Louvre : pourquoi Emmanuel Macron a choisi Christophe Leribault >
Pour succéder à Laurence des Cars à la tête du Louvre, Emmanuel Macron a retenu Christophe Leribault, jusqu’ici président du Château de Versailles.
Ce n’est pas un pari, mais un profil de sécurité. Le choix de Christophe Leribault, jusqu’ici président du Château de Versailles, pour succéder à Laurence des Cars à la tête du Louvre, a été mûri par Emmanuel Macron depuis plusieurs semaines. Le tout dans un contexte de crise institutionnelle aggravée par le vol des joyaux de la Couronne et par des tensions sociales persistantes au sein du musée. Le signal est clair : pas de polémique inutile, le chef de l’État privilégie un professionnel du sérail, qui connaît les rouages administratifs et budgétaires des grandes institutions.

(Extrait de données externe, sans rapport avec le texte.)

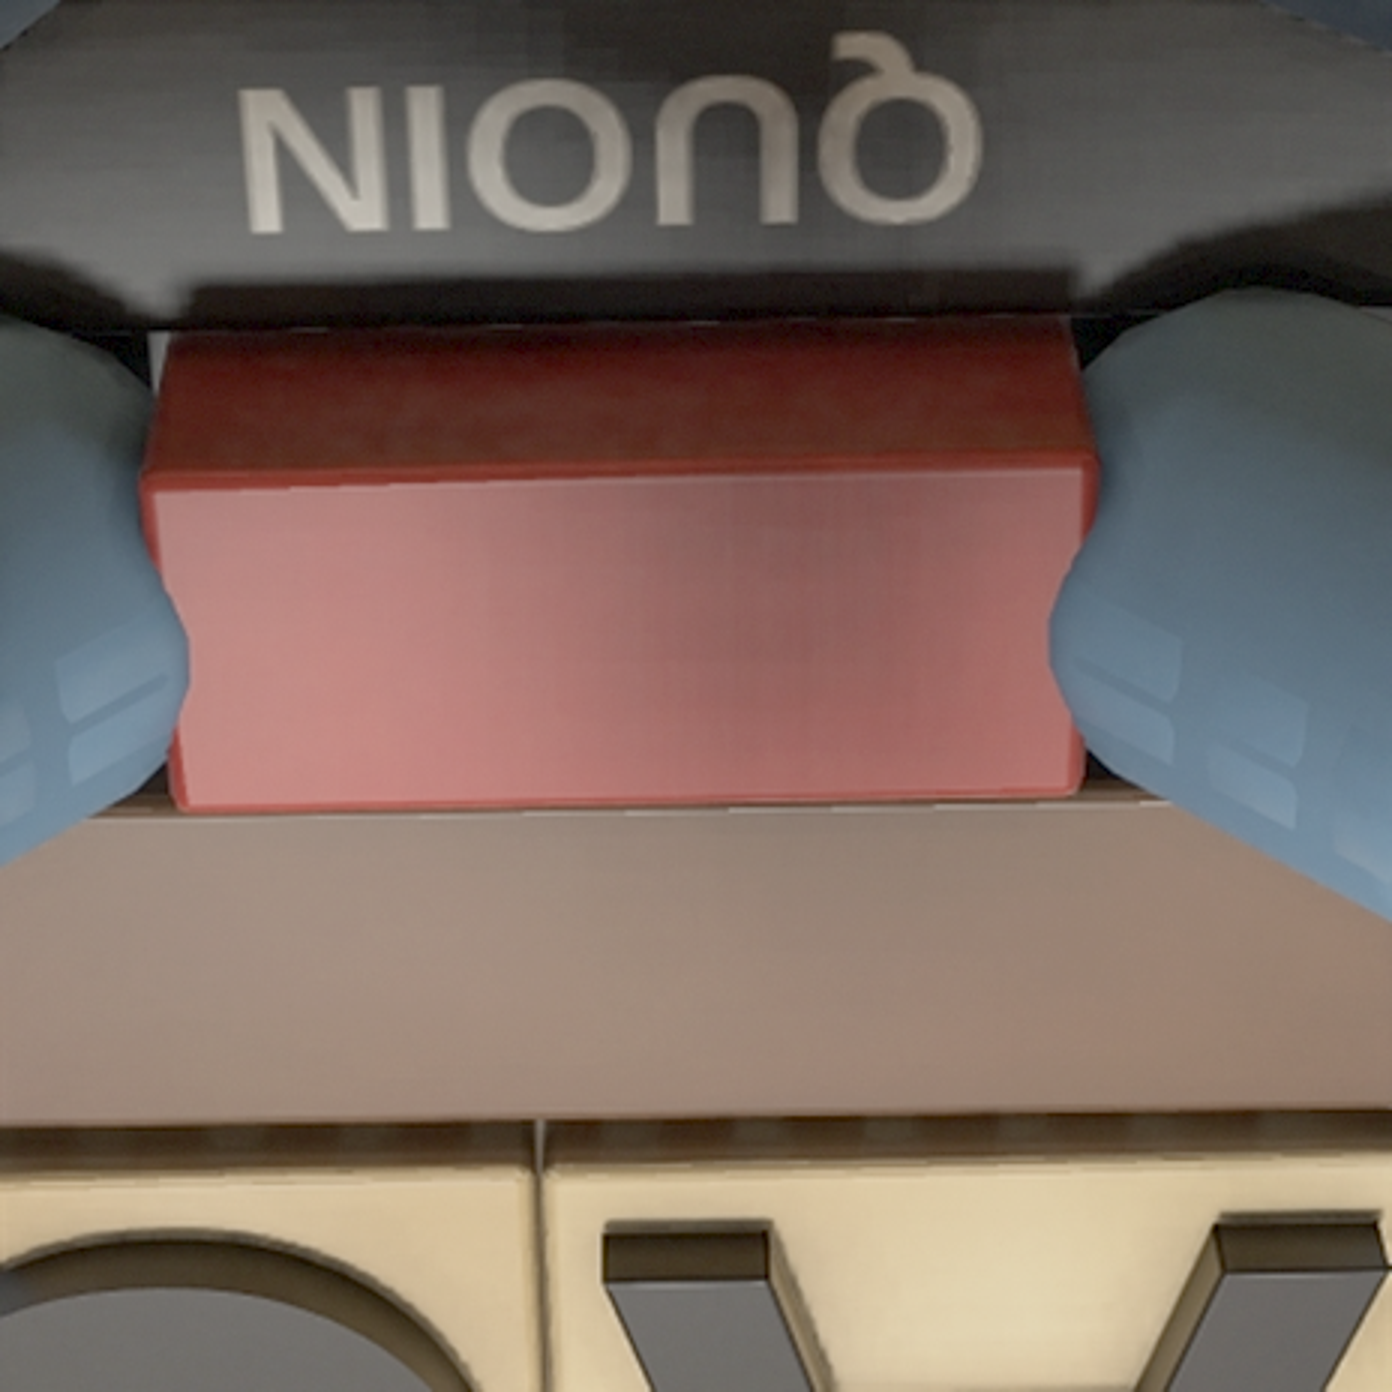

À 63 ans, ce conservateur général du patrimoine, passé par le Petit Palais puis le Musée d’Orsay, présente un avantage décisif : il connaît les grandes maisons, leurs équilibres internes et leurs fragilités budgétaires. Appelé en 2024 à la tête du Château de Versailles pour succéder à Catherine Pégard, il avait déjà été choisi pour diriger l’un des établissements culturels les plus exposés du pays.
Le chantier “Louvre – Nouvelle Renaissance”, estimé autour d’un milliard d’euros, nécessite un pilotage technique autant qu’une capacité à renouer le dialogue avec les équipes. Autre élément qui a pesé : Christophe Leribault connaît le Louvre pour y avoir exercé au département des arts graphiques, où il avait été nommé en 2006 par Henri Loyrette. Il appartient à cette génération issue de l’Institut national du patrimoine qui compte aujourd’hui Laurent Le Bon, Sophie Makariou ou encore Emma Lavigne. Un réseau qui structure encore largement le paysage muséal français.
À l’Élysée, on estime qu’il ne lui faudra pas de période d’atterrissage. Reste désormais à organiser sa succession à Versailles, autre institution stratégique du dispositif culturel présidentiel.